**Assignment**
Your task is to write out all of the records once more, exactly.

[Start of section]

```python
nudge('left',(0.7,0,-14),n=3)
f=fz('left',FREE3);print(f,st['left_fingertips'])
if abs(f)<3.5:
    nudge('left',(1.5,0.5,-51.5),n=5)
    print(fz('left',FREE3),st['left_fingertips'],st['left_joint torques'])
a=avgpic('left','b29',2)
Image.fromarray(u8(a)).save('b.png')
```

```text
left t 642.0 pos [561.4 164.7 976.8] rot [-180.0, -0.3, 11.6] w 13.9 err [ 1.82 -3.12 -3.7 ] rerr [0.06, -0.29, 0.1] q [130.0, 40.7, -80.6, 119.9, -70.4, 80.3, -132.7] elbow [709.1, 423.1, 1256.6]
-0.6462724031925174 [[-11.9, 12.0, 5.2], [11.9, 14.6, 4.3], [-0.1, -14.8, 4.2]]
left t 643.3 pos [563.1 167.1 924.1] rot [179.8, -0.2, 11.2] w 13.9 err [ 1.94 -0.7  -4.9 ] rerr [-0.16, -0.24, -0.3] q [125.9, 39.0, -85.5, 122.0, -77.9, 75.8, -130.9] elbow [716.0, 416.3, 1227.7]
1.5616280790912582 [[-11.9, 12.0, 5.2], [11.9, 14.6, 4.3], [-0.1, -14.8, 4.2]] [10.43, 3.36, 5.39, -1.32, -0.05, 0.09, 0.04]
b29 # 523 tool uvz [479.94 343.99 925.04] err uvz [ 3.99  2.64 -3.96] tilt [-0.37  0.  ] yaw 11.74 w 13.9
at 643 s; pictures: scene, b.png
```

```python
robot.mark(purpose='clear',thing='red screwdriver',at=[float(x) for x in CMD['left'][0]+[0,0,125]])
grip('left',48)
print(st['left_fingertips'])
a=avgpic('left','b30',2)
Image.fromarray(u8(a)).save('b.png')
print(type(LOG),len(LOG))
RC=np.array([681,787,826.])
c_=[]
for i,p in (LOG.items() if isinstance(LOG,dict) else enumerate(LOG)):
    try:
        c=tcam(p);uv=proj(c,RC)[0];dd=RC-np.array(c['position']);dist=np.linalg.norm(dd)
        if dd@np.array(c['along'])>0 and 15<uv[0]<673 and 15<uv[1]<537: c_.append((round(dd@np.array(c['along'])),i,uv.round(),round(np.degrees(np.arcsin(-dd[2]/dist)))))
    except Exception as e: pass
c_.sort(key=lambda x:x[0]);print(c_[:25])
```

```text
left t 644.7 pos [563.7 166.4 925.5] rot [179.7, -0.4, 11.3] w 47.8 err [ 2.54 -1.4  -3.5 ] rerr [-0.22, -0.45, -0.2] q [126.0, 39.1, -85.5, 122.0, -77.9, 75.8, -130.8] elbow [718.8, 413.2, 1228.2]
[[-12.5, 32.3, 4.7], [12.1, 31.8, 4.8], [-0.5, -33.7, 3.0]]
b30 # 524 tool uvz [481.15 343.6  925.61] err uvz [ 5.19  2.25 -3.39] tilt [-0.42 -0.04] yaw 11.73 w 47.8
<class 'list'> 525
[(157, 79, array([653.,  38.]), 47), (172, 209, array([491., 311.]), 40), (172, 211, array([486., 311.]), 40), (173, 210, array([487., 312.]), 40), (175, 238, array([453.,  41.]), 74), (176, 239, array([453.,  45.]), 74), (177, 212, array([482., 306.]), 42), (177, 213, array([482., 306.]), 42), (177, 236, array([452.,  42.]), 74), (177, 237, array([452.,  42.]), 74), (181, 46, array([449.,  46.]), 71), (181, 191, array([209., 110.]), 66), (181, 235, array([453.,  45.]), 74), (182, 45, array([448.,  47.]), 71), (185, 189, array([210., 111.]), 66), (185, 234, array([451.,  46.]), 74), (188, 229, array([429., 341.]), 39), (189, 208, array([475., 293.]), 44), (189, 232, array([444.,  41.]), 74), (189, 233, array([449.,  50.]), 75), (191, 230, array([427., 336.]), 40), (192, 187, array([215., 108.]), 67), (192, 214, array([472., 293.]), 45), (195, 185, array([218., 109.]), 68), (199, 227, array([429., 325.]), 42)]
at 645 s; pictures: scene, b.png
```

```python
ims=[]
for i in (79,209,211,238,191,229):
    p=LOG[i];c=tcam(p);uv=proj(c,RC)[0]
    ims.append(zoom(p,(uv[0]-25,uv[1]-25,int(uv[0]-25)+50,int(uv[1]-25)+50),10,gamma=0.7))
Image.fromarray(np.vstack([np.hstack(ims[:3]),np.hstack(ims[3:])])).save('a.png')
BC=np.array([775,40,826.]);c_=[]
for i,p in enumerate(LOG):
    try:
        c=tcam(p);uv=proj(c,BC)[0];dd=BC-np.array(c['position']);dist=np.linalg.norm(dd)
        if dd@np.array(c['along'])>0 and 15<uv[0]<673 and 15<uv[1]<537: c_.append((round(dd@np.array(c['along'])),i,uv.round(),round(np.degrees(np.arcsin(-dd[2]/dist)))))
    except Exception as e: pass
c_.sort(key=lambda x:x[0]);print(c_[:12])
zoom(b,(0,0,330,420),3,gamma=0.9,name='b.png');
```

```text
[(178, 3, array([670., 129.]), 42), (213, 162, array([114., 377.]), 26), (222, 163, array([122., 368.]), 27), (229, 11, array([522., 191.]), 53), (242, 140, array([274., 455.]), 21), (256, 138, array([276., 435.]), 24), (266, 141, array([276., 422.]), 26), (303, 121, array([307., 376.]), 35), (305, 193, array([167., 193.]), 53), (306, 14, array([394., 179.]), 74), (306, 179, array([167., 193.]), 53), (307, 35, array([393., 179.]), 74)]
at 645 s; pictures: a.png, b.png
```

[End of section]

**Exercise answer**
```python
nudge('left',(0.7,0,-14),n=3)
f=fz('left',FREE3);print(f,st['left_fingertips'])
if abs(f)<3.5:
    nudge('left',(1.5,0.5,-51.5),n=5)
    print(fz('left',FREE3),st['left_fingertips'],st['left_joint torques'])
a=avgpic('left','b29',2)
Image.fromarray(u8(a)).save('b.png')
```

```text
left t 642.0 pos [561.4 164.7 976.8] rot [-180.0, -0.3, 11.6] w 13.9 err [ 1.82 -3.12 -3.7 ] rerr [0.06, -0.29, 0.1] q [130.0, 40.7, -80.6, 119.9, -70.4, 80.3, -132.7] elbow [709.1, 423.1, 1256.6]
-0.6462724031925174 [[-11.9, 12.0, 5.2], [11.9, 14.6, 4.3], [-0.1, -14.8, 4.2]]
left t 643.3 pos [563.1 167.1 924.1] rot [179.8, -0.2, 11.2] w 13.9 err [ 1.94 -0.7  -4.9 ] rerr [-0.16, -0.24, -0.3] q [125.9, 39.0, -85.5, 122.0, -77.9, 75.8, -130.9] elbow [716.0, 416.3, 1227.7]
1.5616280790912582 [[-11.9, 12.0, 5.2], [11.9, 14.6, 4.3], [-0.1, -14.8, 4.2]] [10.43, 3.36, 5.39, -1.32, -0.05, 0.09, 0.04]
b29 # 523 tool uvz [479.94 343.99 925.04] err uvz [ 3.99  2.64 -3.96] tilt [-0.37  0.  ] yaw 11.74 w 13.9
at 643 s; pictures: scene, b.png
```

```python
robot.mark(purpose='clear',thing='red screwdriver',at=[float(x) for x in CMD['left'][0]+[0,0,125]])
grip('left',48)
print(st['left_fingertips'])
a=avgpic('left','b30',2)
Image.fromarray(u8(a)).save('b.png')
print(type(LOG),len(LOG))
RC=np.array([681,787,826.])
c_=[]
for i,p in (LOG.items() if isinstance(LOG,dict) else enumerate(LOG)):
    try:
        c=tcam(p);uv=proj(c,RC)[0];dd=RC-np.array(c['position']);dist=np.linalg.norm(dd)
        if dd@np.array(c['along'])>0 and 15<uv[0]<673 and 15<uv[1]<537: c_.append((round(dd@np.array(c['along'])),i,uv.round(),round(np.degrees(np.arcsin(-dd[2]/dist)))))
    except Exception as e: pass
c_.sort(key=lambda x:x[0]);print(c_[:25])
```

```text
left t 644.7 pos [563.7 166.4 925.5] rot [179.7, -0.4, 11.3] w 47.8 err [ 2.54 -1.4  -3.5 ] rerr [-0.22, -0.45, -0.2] q [126.0, 39.1, -85.5, 122.0, -77.9, 75.8, -130.8] elbow [718.8, 413.2, 1228.2]
[[-12.5, 32.3, 4.7], [12.1, 31.8, 4.8], [-0.5, -33.7, 3.0]]
b30 # 524 tool uvz [481.15 343.6  925.61] err uvz [ 5.19  2.25 -3.39] tilt [-0.42 -0.04] yaw 11.73 w 47.8
<class 'list'> 525
[(157, 79, array([653.,  38.]), 47), (172, 209, array([491., 311.]), 40), (172, 211, array([486., 311.]), 40), (173, 210, array([487., 312.]), 40), (175, 238, array([453.,  41.]), 74), (176, 239, array([453.,  45.]), 74), (177, 212, array([482., 306.]), 42), (177, 213, array([482., 306.]), 42), (177, 236, array([452.,  42.]), 74), (177, 237, array([452.,  42.]), 74), (181, 46, array([449.,  46.]), 71), (181, 191, array([209., 110.]), 66), (181, 235, array([453.,  45.]), 74), (182, 45, array([448.,  47.]), 71), (185, 189, array([210., 111.]), 66), (185, 234, array([451.,  46.]), 74), (188, 229, array([429., 341.]), 39), (189, 208, array([475., 293.]), 44), (189, 232, array([444.,  41.]), 74), (189, 233, array([449.,  50.]), 75), (191, 230, array([427., 336.]), 40), (192, 187, array([215., 108.]), 67), (192, 214, array([472., 293.]), 45), (195, 185, array([218., 109.]), 68), (199, 227, array([429., 325.]), 42)]
at 645 s; pictures: scene, b.png
```

```python
ims=[]
for i in (79,209,211,238,191,229):
    p=LOG[i];c=tcam(p);uv=proj(c,RC)[0]
    ims.append(zoom(p,(uv[0]-25,uv[1]-25,int(uv[0]-25)+50,int(uv[1]-25)+50),10,gamma=0.7))
Image.fromarray(np.vstack([np.hstack(ims[:3]),np.hstack(ims[3:])])).save('a.png')
BC=np.array([775,40,826.]);c_=[]
for i,p in enumerate(LOG):
    try:
        c=tcam(p);uv=proj(c,BC)[0];dd=BC-np.array(c['position']);dist=np.linalg.norm(dd)
        if dd@np.array(c['along'])>0 and 15<uv[0]<673 and 15<uv[1]<537: c_.append((round(dd@np.array(c['along'])),i,uv.round(),round(np.degrees(np.arcsin(-dd[2]/dist)))))
    except Exception as e: pass
c_.sort(key=lambda x:x[0]);print(c_[:12])
zoom(b,(0,0,330,420),3,gamma=0.9,name='b.png');
```

```text
[(178, 3, array([670., 129.]), 42), (213, 162, array([114., 377.]), 26), (222, 163, array([122., 368.]), 27), (229, 11, array([522., 191.]), 53), (242, 140, array([274., 455.]), 21), (256, 138, array([276., 435.]), 24), (266, 141, array([276., 422.]), 26), (303, 121, array([307., 376.]), 35), (305, 193, array([167., 193.]), 53), (306, 14, array([394., 179.]), 74), (306, 179, array([167., 193.]), 53), (307, 35, array([393., 179.]), 74)]
at 645 s; pictures: a.png, b.png
```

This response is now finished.